Läuft bei mir (4/2023): Neue Staffeln, eine neue Serie und ein besonderer Hörtipp

Endlich gibt es auch in Deutschland die finale Staffel von „Motherland: Fort Salem“ zu sehen, außerdem eine neue Staffel von „Wir“. Die neue Serie „High School“ macht Lust auf mehr und ich habe einen Hörtipp, der mir besonders am Herzen liegt.

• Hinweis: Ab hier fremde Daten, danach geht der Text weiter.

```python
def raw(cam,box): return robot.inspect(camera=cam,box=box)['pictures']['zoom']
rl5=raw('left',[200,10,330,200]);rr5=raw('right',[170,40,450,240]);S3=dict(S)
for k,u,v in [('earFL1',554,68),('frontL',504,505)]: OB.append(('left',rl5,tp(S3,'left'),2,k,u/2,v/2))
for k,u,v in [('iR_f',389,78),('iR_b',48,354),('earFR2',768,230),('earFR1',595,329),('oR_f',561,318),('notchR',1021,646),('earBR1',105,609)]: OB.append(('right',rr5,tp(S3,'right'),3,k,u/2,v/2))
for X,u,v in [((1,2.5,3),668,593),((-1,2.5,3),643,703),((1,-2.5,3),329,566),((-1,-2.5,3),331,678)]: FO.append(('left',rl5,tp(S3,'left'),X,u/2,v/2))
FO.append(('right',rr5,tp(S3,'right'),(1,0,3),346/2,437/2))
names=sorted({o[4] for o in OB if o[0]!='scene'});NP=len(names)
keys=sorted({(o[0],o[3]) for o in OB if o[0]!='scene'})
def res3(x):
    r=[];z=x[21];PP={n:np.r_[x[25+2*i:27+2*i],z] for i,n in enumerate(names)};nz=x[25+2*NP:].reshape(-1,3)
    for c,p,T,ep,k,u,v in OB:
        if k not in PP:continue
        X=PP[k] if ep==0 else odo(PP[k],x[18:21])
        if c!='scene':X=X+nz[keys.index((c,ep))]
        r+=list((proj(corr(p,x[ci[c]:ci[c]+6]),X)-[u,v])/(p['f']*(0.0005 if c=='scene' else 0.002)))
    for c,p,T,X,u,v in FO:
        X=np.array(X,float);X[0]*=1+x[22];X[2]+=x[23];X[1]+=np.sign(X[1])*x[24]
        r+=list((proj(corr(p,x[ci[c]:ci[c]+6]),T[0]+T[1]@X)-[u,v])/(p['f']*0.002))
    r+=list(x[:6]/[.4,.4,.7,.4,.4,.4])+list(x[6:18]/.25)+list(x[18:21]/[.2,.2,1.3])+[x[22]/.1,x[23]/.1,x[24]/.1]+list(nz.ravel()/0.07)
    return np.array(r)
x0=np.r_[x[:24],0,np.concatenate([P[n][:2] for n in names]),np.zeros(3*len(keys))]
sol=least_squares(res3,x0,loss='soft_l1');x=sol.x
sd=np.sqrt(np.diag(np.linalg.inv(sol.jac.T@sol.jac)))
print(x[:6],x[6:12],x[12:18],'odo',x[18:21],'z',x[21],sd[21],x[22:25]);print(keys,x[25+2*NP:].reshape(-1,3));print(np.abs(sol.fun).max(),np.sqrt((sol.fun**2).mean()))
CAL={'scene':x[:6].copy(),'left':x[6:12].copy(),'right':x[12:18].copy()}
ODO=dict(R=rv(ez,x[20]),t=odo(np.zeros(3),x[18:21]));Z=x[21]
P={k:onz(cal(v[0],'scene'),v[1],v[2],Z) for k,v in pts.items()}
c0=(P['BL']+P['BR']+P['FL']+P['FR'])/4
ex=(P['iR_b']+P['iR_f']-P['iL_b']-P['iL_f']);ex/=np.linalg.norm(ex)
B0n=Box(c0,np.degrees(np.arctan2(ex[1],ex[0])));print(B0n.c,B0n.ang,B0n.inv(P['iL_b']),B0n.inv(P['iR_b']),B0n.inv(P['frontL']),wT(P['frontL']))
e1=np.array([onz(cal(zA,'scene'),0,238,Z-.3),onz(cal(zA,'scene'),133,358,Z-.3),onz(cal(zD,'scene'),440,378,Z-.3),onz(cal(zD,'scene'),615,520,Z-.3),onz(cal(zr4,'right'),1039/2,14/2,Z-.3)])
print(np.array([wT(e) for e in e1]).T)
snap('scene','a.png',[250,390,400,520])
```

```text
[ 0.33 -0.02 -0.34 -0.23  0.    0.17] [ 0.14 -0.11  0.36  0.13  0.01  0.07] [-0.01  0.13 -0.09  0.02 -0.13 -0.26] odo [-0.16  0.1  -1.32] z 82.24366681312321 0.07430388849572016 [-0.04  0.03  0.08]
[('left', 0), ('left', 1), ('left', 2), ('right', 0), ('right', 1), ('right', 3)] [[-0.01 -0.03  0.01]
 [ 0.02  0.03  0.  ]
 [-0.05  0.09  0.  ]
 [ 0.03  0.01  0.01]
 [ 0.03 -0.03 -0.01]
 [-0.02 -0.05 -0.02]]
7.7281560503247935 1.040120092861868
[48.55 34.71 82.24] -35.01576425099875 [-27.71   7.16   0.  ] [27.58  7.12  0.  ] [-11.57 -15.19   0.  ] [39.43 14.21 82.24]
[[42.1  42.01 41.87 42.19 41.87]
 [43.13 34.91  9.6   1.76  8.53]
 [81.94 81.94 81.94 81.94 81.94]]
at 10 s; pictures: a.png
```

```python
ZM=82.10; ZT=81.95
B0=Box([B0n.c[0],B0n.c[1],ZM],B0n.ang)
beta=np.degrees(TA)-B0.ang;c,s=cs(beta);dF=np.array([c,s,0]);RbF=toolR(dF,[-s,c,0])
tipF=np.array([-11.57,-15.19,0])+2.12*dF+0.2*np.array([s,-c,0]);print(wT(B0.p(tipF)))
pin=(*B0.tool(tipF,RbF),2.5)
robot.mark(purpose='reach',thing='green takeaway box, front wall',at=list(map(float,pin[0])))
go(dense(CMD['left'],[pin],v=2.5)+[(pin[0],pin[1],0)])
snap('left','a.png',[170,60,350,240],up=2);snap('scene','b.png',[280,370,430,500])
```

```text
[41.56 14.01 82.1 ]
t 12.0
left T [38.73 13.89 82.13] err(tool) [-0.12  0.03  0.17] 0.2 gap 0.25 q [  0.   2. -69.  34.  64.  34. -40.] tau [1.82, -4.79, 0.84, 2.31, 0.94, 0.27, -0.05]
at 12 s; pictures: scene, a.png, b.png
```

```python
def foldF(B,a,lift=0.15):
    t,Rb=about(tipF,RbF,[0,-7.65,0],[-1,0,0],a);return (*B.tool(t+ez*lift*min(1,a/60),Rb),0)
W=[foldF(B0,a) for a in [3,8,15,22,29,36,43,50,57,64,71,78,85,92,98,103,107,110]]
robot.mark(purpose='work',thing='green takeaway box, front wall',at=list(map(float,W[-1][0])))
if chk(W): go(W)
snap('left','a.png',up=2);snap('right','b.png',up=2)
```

Für Fans der Serie Motherland: Fort Salem gab es vergangene Woche gleich zwei Überraschungen: Zum einen, dass – ganz ohne Ankündigung – die dritte und leider letzte Staffel endlich auch in Deutschland veröffentlicht wurde. Zum anderen wo die Staffel veröffentlicht wurde: Nicht mehr, wie die vorherigen Staffeln, bei Amazon Prime, sondern bei Disney+. Das war zwar fast zu erwarten, nachdem dort seit einigen Monaten auch schon die ersten beiden Staffeln verfügbar sind. Das aber so gar nicht zu kommunizieren, ist irgendwie schwach, und zwar sowohl von Amazon Prime als auch von Disney+.

Wie dem auch sei, ich habe am Wochenende gleich reingesehen und mich über das Wiedersehen mit Raelle, Scylla, Tally, Abigail und ihren Verbündeten aus Fort Salem gefreut. Ich habe mich aber noch aus einem anderen Grund gefreut, der nichts mit dem Inhalt der Serie selbst zu tun hat. Denn jede Folge, bei der am Ende des Vorspanns „Directed by Amanda Tapping“ steht, erinnert mich an einen wunderbaren Abend in London vor einigen Monaten. Da saß ich an einem Tisch mit Amanda Tapping und sie hat u.a. von den Dreharbeiten zu eben dieser dritten Staffel erzählt, bei der sie nicht nur als Regisseurin, sondern auch als Produzentin fungiert hat.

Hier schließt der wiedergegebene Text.